■あらすじ
注意。結構えげつないこと書いてるZO!
●後藤篤子…老後がちんぱいな主婦
●後藤章…押しに弱く危機感を感じないタイプ
●後藤まゆみ…長女、あたし結婚するから!
●後藤勇人…長男、しっかり者
●後藤芳乃…元和菓子屋の女将、金遣い荒い
●サツキ…篤子のヨガ教室の友人
パートから正社員になれるかなー、なんて思ってたのに首切られた。
ちょ、待てや、ゴルァ
と憤懣やるかたない篤子。
老後資金が二千万必要とか言われてるのに、どこにそんな金があるのさ?
章の父が亡くなり、義妹から、
「葬儀費用はそっちが出してや」
言われてしまう。
章は「うん、まぁ仕方ないかな」的な応答。
義母の芳乃は「夫は老舗の和菓子屋の主人だったんだから、恥ずかしくない葬儀をしてね」と仰る。
お前、喪主も施主もお任せって、どないやねん?
どっちかせぇや!
と言うことも言えない篤子と章。
マダムならここで
「金出さへんねんやったら直葬な」
言うけどなー。
なんやかんや言うても人のいい篤子は四百万ほど使って舅の葬儀をあげはる。
でも思ってたよりお香典も少ないし、大赤字。
章に「うちの貯金は七百万くらいしかなかったのに、もはや三百万に減り申した。
どうすんのさ」言うても
「何とかなるやろ~~」みたいな。
首根っこ掴んで、はり倒して
「ボケとんか、オノレは!
金っちゅうもんはな、死金にしてもうたら終いなんじゃ、
わかっとんか!
生きてるもんに使うてこその金なんじゃ!」
と言いますけどね。
言いますよね皆さん?
あれ?皆さん「ハイ」の返事は
悪いことに章の会社が倒産。
章は無職のおっさんに進化した。
そんな時に長女が結婚する言い出しよる。
なんでよりによってパタリロと?
パタリロの実家が金持ちと知って一瞬ほっとした篤子。
だが「向こうのおうちの格に合わせて、超有名結婚式場でお式を挙げたい(=お高い)」と言う若人たち。
ヤメテ…
何とか暫く式を挙げるのだけは延期してもらえることに。
毎月九万円もの大金を芳乃に仕送りしてた篤子夫婦。
それを減額してほしいと頼み込むけど、義妹はアカン!と一刀両断。
仕方ないから芳乃を引き取ることに。
芳乃はイケズでもないし人はいいんだけど和菓子屋の女将さんやったから金遣いが荒い荒い
後藤家ではいつもはモヤシ豚鍋をしてるのに、ウン万円の肉買うてきてスキヤキや。
カードを渡すな、言うても章は「せやけど、いい大人からカード奪い取るのもなぁ…」とまたもやイラつくことを
まゆみの結納が終わりホッとしたのもつかの間。
芳乃がオレオレ詐欺に引っかかって結納でもらった百万円が消えてった。
ストレス。
ストレスたまるんじゃ!
篤子のストレス解消法はヨガ。
そこで気心の知れたサツキとぐちぐち言い合うこと。
章は警備員の仕事を見つけて働くことに。
篤子もコンビニ店員として(店員さん、副島君やんか、スキー!)働くことに。
章が一緒に働いてるおじさんの家に行くと、そこはシェアハウス。
ひとりで暮らすのはさびしいから、家をシェアハウスにしてみんなで暮らしてるんやって。

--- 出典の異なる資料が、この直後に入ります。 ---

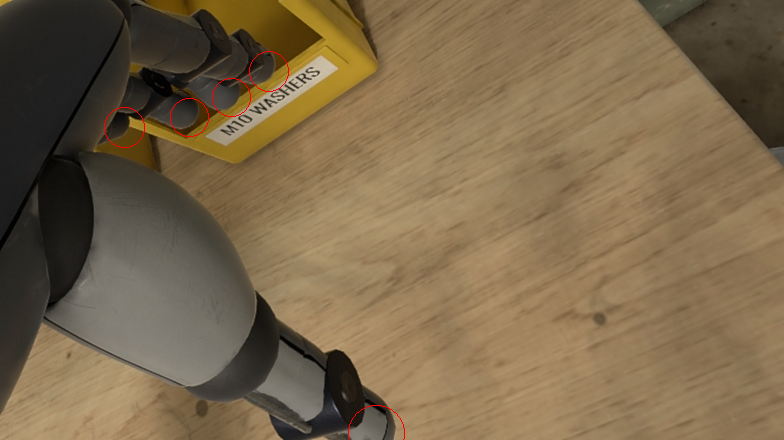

なんやかんやあって篤子もシェアハウスにお邪魔することに。
五月に頼まれて年金詐欺の片棒を担ぎかけたりする篤子と芳乃。
ふたりは、どんどん仲良くなっていく。
芳乃が心臓発作で倒れた。
「いつポックリ逝ってもおかしくないのだわ」
と気づいた芳乃は生前葬をやると言い出した。
そんな金どこにあるのん?
あたしは出席しない!
ようやく文句を言えた篤子。
生前葬の当日。
葬式は欠席し、勤務先のコンビニから帰ってきたら、芳乃の薬がほったらかされてる。
「持って行くの忘れはったんや」
慌てて会場に走る篤子。
そこで篤子は芳乃が如何に篤子に感謝をしているかを知ってしまう。
より一層強まる嫁姑の絆。
章も昔馴染みの友人が社長をしている企業に正社員として雇われることに。
義妹が「母を引き取りたい」と言ってきた。
篤子と仲良くしている母を見て、羨ましくなったと正直に明かす義妹。
こうして芳乃は娘の家に行くことになり、すでに家を出ているまゆみ、就職が決まって寮に入ることになった勇人が抜け。
家に夫婦は2人で残される。
そして篤子と章は。
家を売り、今はシェアハウスで暮らしている。
な、なんで???
家を売ってローン返した残金を老後資金にして。
シェアハウスで楽しく暮らすよ、私たちは。
丸く収まってハッピー。
え?えええ
氷川きよしのEDが流れて。
「やっぱあいつ三谷幸喜やんけーーー!」
■おしまい
■感想
原作既読。
垣谷美雨さんらしく、時流に乗った危機感をあおりながら、なんか知らんけどうまく行っちゃうハッピーエンドな物語を、上手に映像化してたと思います。
とにかく前半はイライライライライライラ。
章ののほほんっぷりにもイラつくし、篤子の「何も言えないあたし」にもイラつく。
まゆみとパタリロは、まぁええわ。
家族の中でまともなん勇人だけやん。
芳乃が金遣いは荒くても、気さくで明るくてメソメソしない人なのが救い。
そしてこういうところが垣谷さんの話はファンタジーすぎて何の役にも立たん!と思ってしまう所以。
わーい、お金なくても何とかなるよね。
元気出たー。
出るかい!
普段使いの通帳が百万切ったら軽く危機感を抱くマダムがここにいます。
何も解決してませんが?
あ、解決目的の映画(原作も)じゃないからか。
そもそも、定年間近になってシェアハウスとか本気か?
マダムなら絶対いや。
介護問題とか出てきたらどうすんの?
朝井リョウ君の『シェアハウさない』読んでみろ!と言いたくなるし。
そもそも人嫌い、なるべく他人と関わらずに人生を終えたいと思ってるマダムには無理ぽっくんよ。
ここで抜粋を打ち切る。